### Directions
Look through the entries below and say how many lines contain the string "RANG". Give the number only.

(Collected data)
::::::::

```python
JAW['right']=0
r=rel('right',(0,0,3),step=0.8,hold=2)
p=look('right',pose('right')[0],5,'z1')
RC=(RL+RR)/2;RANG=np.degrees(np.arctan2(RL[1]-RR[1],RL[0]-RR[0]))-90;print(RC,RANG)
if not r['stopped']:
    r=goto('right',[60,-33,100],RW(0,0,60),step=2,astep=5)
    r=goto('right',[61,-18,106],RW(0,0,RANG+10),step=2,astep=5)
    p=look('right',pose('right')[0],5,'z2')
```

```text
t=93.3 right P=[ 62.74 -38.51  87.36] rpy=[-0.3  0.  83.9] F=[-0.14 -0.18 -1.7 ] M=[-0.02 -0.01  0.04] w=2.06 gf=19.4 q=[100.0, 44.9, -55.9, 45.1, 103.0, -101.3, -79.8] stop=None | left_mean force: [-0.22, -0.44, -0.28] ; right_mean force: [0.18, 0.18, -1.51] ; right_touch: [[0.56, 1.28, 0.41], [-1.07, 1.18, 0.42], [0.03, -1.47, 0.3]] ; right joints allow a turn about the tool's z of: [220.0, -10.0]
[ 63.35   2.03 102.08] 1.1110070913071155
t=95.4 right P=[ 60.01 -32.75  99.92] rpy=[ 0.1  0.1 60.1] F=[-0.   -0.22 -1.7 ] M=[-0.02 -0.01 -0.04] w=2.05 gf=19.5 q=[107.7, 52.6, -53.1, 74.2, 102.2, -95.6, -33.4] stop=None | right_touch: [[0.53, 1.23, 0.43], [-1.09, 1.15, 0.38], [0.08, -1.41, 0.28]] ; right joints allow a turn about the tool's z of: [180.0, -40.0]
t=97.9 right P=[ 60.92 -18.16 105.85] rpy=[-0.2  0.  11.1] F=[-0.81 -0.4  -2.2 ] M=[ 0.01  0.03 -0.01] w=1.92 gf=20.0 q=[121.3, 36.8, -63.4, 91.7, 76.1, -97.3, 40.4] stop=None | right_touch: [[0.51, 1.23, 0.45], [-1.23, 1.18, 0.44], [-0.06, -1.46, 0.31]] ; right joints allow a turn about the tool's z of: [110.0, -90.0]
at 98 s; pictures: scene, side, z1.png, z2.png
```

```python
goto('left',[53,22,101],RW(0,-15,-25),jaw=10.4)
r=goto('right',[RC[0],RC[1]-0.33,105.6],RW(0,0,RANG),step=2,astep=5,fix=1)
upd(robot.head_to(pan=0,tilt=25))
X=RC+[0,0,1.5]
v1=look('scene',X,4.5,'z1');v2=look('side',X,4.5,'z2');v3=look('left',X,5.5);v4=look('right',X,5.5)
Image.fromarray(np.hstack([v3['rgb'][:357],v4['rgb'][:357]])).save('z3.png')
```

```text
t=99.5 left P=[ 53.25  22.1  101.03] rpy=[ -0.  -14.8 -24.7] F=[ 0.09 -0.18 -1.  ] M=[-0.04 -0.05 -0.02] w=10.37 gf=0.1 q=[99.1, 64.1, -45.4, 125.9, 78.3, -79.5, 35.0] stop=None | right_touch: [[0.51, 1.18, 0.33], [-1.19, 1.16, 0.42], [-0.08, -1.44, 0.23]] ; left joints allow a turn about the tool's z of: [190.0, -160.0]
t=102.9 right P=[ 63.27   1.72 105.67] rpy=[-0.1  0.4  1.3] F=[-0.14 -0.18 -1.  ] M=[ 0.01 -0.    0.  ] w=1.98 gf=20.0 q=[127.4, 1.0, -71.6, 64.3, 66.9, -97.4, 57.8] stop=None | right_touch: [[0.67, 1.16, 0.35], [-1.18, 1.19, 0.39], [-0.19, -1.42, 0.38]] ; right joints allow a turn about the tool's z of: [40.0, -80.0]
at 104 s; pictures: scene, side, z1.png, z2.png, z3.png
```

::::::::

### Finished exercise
3